Now, don’t get me wrong. I support freedom of religion and religious expression. I believe we all benefit from a society in which all are free and able to practice our beliefs without recourse or reprisal. I would never want to see State enforced religion… EVER. However, I would love nothing more than everyone to choose become a Christian. How could I not, it is the only logical conclusion of my theology and theology is important. To say otherwise would be inconsistent with my beliefs, dishonest, and hypocritical.

So where then do we draw then line? If I say I want everyone to be a Christian that would appear to some as ideologically imperialist, yet so might it to say that everyone should consider all religious viewpoints equally valid. And there in lies the rub. Is it OK for me to say that I love Hindus, Buddhist, and Muslims; that I would would fight for their right to freely and peacefully practice their beliefs; even though I consider those beliefs deeply mistaken and if given the opportunity would share (gently and respectfully) what I believe to be the truth? If it isn’t, then I would say that the religious pluralist is not much different from the religious exclusivist, since they too want everyone to share their views on religion.

Thanks for making me think, and for listening to me think out loud.

5 Likes

Hmmm… if I might politely add something, I have from time to time dreamed of asking an alien race if an infinite series can be formed through sequential addition… yes I am that big of an apologetics geek.

2 Likes

Of course, my pleasure. I also enjoy thinking about such matters, especially with someone as thoughtful and gracious as yourself. In the interest of gentle pushing I would return the favor by pointing out that no one knows God in the objective, detailed way they may know cars or mathematics or insects. Whatever God/gods may be, they aren’t the kind of thing we can study up close. We can confess what it is in our experience which persuades us of the truth of our belief, but the only thing we can study in detail is the history of what other people have thought and written down as theology. I anticipate you thinking but what about revelation, miracles and prophets? To that all I can say is we must all claim the truth that calls us and enriches our understanding of what we are here for. Those of us content with the truth we hold now, you and I for example, will have a hard time being persuaded by arguments in favor of what other people believe. That is as it should be since we don’t so much choose such truth for reasons as recognize it. Regardless the truth regarding what is sacred is not something we can be pushed toward by rational arguments; it is instead something that draws us or else it doesn’t.

3 Likes

We certainly cannot comprehend God, as in surround him in knowledge as we can more or less can with some things physical – it’s not for nothing he is called ‘inscrutable’ in a couple of places in the Bible. But we can certainly know, as in apprehend, much of him in what he has explicitly and implicitly and logically revealed to us. How many blind men were there ‘apprehending’ the elephant? We have way more data and true knowledge about God than all of them did about the elephant. I think that also says something about the meaning of life.

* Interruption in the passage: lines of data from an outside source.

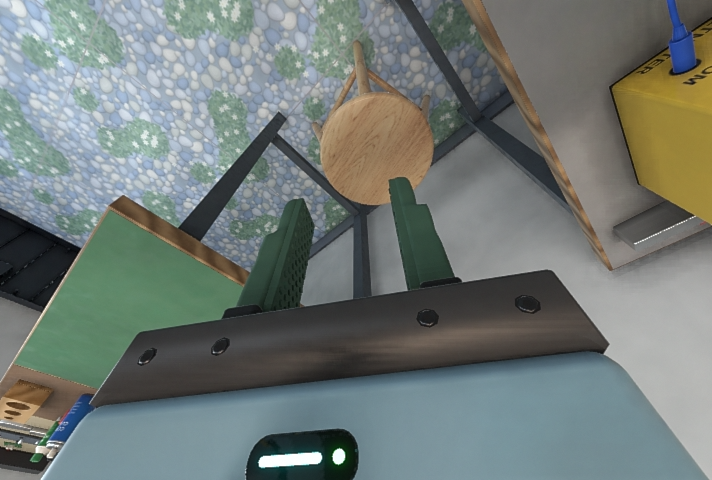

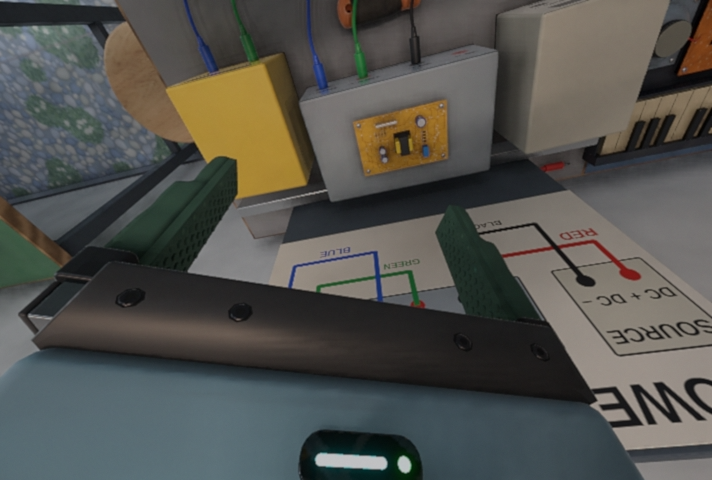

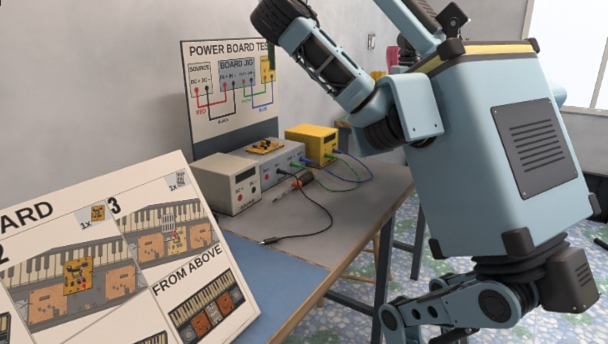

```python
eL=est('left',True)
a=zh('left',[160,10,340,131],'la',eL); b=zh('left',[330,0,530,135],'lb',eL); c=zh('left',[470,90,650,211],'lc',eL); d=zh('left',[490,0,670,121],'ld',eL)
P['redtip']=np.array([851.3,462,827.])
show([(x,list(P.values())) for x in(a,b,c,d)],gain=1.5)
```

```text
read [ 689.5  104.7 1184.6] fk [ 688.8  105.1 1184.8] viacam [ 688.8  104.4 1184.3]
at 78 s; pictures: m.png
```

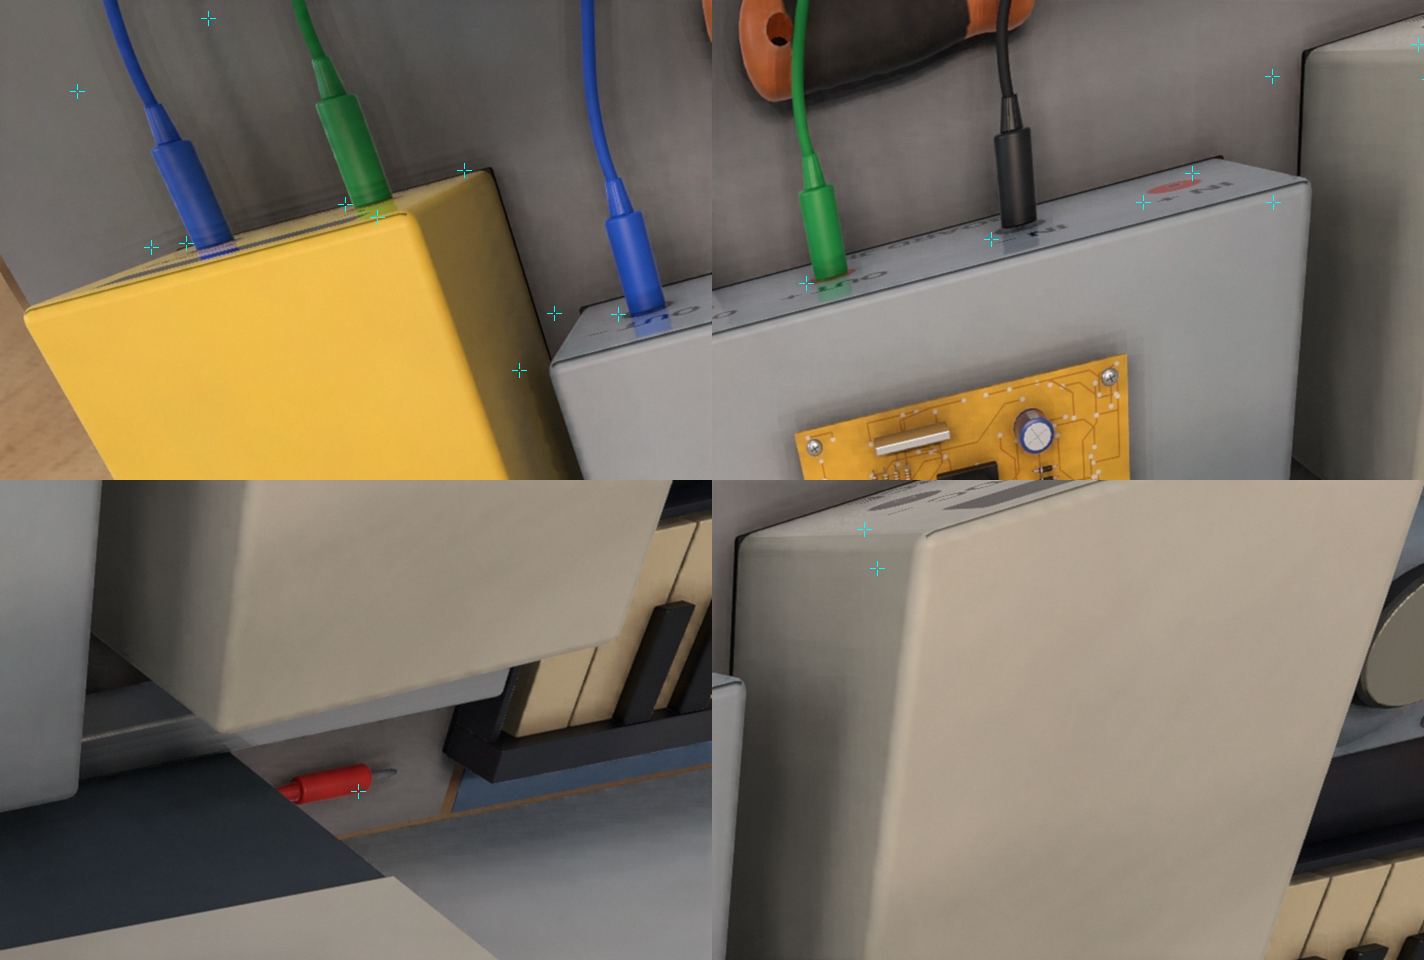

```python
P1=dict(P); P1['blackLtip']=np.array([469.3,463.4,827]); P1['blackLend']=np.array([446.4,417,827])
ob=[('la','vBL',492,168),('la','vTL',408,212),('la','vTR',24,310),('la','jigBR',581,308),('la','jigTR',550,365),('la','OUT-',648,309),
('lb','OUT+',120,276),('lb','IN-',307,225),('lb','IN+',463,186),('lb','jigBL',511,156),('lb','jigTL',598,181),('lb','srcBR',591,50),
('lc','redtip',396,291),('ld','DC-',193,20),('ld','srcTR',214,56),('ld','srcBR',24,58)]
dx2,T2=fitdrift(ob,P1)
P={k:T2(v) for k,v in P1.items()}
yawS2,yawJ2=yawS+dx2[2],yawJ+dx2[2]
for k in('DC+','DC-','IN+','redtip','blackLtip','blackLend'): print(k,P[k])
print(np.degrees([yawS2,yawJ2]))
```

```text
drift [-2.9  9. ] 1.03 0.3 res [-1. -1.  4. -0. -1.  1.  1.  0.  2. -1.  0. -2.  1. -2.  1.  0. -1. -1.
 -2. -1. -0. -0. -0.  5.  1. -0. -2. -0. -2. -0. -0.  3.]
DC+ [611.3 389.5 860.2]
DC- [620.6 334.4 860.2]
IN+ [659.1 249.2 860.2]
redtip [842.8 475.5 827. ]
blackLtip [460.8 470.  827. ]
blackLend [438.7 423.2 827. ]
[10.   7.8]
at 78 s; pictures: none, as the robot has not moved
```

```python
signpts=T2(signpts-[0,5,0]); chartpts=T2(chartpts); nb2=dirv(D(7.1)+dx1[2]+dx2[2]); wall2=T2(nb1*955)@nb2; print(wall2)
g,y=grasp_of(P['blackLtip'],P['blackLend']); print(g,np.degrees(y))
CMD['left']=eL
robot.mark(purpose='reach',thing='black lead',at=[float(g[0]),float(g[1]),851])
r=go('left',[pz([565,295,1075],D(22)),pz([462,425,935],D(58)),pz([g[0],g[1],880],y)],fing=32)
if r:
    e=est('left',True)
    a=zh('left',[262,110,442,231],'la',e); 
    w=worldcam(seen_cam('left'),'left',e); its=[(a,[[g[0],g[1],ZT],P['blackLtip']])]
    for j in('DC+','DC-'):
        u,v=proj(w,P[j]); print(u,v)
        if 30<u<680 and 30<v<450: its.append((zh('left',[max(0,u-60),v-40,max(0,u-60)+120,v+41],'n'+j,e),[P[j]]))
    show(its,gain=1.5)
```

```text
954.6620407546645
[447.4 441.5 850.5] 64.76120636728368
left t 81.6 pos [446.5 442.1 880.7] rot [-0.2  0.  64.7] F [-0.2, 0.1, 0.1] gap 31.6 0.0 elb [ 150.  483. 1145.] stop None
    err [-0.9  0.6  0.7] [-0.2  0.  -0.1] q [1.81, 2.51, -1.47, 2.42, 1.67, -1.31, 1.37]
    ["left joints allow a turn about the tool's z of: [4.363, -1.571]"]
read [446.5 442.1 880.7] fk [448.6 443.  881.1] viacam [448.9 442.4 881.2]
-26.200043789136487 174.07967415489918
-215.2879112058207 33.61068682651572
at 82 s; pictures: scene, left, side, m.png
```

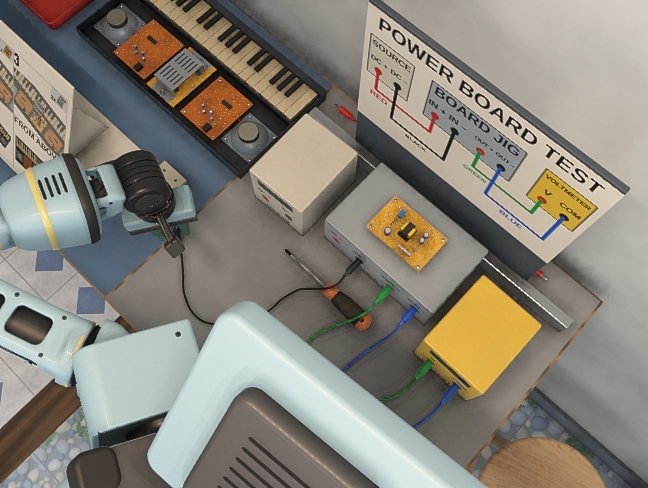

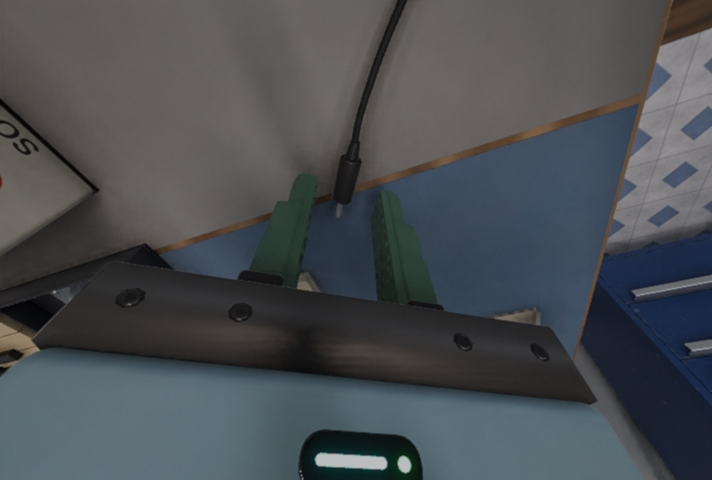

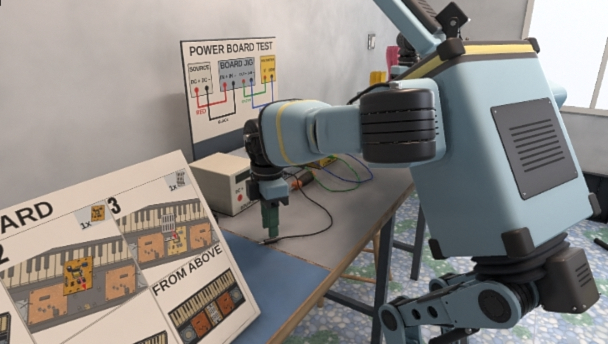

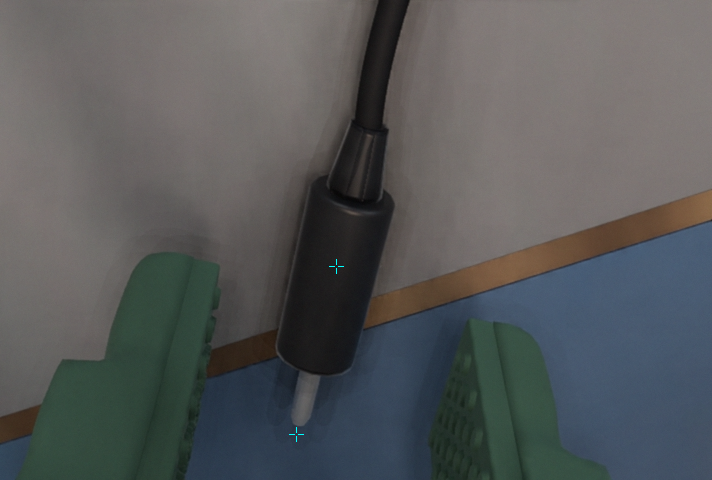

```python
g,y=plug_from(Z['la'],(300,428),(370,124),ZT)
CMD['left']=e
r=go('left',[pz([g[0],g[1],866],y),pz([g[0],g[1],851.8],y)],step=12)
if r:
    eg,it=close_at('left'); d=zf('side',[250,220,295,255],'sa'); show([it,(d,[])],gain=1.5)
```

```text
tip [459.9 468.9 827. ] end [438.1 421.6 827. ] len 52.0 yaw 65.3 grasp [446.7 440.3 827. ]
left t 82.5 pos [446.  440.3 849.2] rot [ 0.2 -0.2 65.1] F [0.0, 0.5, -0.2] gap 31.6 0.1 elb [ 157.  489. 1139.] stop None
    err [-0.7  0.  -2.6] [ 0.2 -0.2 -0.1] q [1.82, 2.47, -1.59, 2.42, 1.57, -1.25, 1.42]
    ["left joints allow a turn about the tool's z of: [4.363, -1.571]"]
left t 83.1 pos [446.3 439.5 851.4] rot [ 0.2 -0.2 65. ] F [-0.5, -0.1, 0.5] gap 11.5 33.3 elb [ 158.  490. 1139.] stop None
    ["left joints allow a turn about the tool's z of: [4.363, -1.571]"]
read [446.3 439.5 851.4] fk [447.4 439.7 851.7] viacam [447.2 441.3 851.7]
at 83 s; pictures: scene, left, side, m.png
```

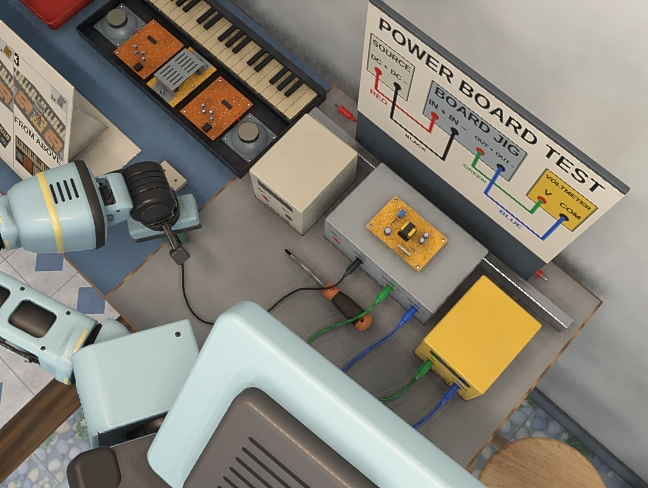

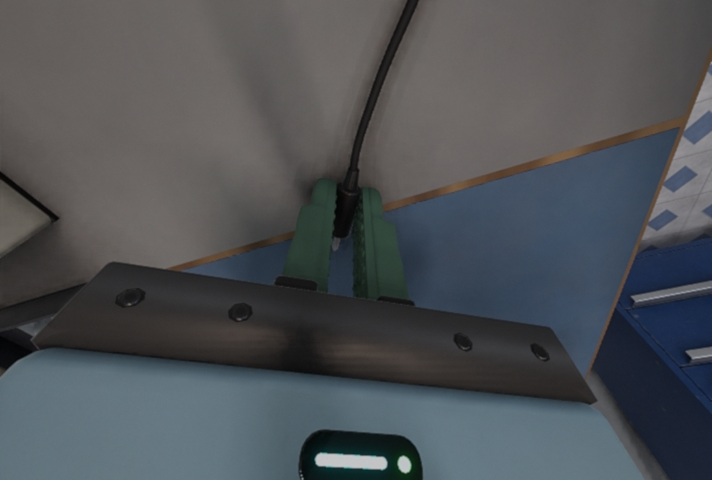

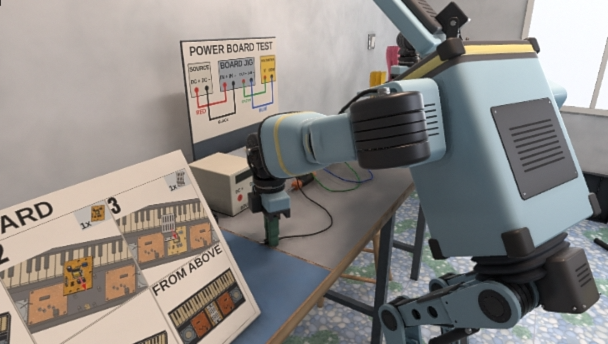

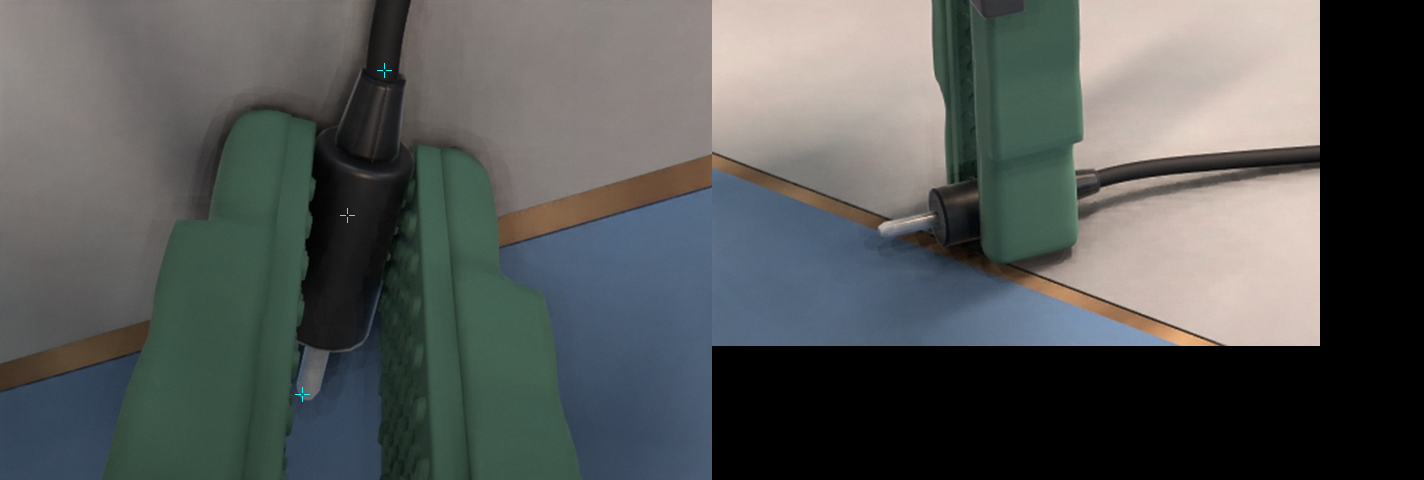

I would add God cannot be known in the way a flea can, and neither can there be an infinite number of those things. Yet he can be known better than that, as an infinite being who makes himself known to us in the most unexpected ways.

1 Like

I bet we cannot dictate to him how he must do it, huh.

I don’t know. It’s a start at least. And I’m sure the regular non-Christians here have prayed and seen some contradictory things. I really don’t know their stories. I’m a 46 yo guy who has spent nearly 25 years as a Christian.

In one of those Asbury articles I shared, something was said about the surpassing worth of a single moment of the Divine. It’s pretty awesome how that can change anyone’s mind. I remember Edwards said one of the marks of the First Great Awakening, was that old people who were hardened in their unbelief, came to Christ. I’d like to think that God can do it again, I know he can because he did it for me. A single touch of his Spirit.